Mobile Ads Trials Require Advertisers to Rethink Business Models
By Sophia Mayengbam
The growth in the use of mobile devices presents an opportunity for advertising and marketing. Wireless promises to be an effective and powerful tool for reaching targeted market segments making it the hottest new medium for advertising and marketing. However, Wireless advertising presents both new opportunities and new challenges, which will force both advertisers and wireless providers to fundamentally evolve their business models and practices to succeed.
During the past year, both the U.S. wireless and the consumer brand communities have begun exploring mobile advertising through in-depth focus groups, market trials, and experimentation with different formats. IT research firm IDC believes common themes are emerging from the mobile advertising market trials that, when viewed collectively, highlight the need for wireless service providers and advertisers to revise their business models.
IDC said that the unique nature of wireless devices and wireless usage characteristics creates a number of advertising format opportunities that will prove beneficial to both advertisers and wireless service providers.
The vast amount of customer data available with wireless service providers could be leveraged to create more effective advertising messages that reach customers on an individual level.
IDC said that the another plus point for mobile advertising is it presents a significant new revenue opportunity for wireless service providers who are facing continued erosion of voice service pricing.
Although mobile advertising holds enormous potential for both the wireless and advertising industries, IDC analysts warn that there are a number of key issues involved.
Scott Ellison, IDC’s Wireless and Mobile Communications Groups said that earlier market trials have proven that the mobile advertising environment is completely different from traditional advertising medium.

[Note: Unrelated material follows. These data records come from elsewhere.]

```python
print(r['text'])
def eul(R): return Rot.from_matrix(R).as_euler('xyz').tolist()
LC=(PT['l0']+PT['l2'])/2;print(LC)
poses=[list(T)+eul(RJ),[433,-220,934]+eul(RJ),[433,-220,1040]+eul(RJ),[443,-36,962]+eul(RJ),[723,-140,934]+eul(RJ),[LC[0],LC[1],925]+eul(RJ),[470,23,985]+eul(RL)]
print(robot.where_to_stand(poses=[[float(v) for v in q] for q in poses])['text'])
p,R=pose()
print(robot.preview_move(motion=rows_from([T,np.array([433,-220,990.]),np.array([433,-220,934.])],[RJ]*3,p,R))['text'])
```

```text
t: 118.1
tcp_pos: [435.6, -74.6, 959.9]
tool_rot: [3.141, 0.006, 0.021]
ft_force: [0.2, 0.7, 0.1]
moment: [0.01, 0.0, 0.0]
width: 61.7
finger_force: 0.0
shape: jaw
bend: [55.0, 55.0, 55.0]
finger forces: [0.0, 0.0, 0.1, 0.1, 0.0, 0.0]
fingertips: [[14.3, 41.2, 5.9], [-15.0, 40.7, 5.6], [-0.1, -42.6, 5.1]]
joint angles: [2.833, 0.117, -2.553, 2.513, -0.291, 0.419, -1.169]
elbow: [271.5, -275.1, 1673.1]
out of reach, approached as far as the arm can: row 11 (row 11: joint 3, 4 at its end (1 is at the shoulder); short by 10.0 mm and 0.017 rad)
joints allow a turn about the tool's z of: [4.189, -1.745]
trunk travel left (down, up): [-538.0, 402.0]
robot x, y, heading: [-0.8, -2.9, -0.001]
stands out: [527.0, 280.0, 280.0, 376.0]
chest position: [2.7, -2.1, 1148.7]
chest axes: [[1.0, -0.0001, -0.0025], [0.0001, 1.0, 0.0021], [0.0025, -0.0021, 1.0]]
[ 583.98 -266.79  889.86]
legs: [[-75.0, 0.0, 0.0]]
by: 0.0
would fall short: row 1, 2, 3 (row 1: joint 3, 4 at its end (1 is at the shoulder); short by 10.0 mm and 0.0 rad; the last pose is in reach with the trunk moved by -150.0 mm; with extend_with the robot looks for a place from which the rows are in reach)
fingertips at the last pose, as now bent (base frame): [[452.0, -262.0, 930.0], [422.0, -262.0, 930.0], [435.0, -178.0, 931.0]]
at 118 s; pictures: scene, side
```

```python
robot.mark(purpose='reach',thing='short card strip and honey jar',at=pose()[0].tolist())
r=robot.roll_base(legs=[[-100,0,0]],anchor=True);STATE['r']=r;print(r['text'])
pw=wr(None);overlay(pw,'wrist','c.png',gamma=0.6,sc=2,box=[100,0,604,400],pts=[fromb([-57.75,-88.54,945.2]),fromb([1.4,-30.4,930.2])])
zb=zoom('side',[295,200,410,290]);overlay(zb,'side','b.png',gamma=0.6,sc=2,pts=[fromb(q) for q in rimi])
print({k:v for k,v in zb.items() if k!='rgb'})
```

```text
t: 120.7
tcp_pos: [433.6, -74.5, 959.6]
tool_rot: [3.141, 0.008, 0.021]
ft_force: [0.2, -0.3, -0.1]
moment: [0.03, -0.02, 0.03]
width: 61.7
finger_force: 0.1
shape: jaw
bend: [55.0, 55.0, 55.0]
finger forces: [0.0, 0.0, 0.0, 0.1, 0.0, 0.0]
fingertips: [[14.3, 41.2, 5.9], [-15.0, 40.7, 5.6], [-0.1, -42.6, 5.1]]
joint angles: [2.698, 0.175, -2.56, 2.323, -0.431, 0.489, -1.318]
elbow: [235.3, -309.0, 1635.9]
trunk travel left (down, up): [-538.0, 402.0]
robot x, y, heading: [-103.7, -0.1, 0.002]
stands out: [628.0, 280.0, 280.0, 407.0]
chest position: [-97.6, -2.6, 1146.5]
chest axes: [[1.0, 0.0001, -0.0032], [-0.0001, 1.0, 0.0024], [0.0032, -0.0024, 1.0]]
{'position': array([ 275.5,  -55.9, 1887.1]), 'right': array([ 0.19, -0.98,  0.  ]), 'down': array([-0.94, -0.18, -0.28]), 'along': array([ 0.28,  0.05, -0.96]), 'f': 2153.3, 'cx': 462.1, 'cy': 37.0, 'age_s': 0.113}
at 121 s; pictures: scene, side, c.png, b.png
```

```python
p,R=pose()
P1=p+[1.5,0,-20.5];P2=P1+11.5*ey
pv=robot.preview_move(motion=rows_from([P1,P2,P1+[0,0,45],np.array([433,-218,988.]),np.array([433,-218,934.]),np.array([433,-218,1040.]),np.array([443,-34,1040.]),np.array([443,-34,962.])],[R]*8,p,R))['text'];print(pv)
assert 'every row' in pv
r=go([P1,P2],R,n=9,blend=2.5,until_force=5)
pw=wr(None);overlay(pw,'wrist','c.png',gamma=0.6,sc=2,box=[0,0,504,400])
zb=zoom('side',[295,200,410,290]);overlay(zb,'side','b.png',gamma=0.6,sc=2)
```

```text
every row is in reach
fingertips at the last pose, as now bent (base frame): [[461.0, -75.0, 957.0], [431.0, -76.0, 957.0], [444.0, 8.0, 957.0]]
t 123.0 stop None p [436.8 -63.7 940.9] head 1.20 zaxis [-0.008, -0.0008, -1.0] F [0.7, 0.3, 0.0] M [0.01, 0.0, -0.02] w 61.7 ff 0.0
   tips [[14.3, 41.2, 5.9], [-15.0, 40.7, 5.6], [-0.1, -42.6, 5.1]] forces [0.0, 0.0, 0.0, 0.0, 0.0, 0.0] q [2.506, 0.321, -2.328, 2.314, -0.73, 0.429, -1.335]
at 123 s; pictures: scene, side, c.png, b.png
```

Both advertisers and wireless service have to apply an altogether different strategy for this medium.
"The real impact of mobile advertising will be forcing both advertisers and wireless service providers to substantially alter their highly successful business models to adapt to this very new but very different medium. Without fundamental model adaptation, both communities risk alienating the very customers they serve and strive to reach," said Ellison.
According to Ellison, the new business models will need to adapt to a range of issues, including:
different wireless user tolerances and receptivity to mobile ads,
different mobile advertising formats, sharply compressed ad rotation cycles, and
advertising that relates to individual user characteristics.
Successfully addressing these issues in addition to creating ads that are effective and engaging, yet unobtrusive, will prove to be the ultimate challenge for the two industries. In addition, wireless service providers will be forced to view themselves as media companies instead of as telephone companies.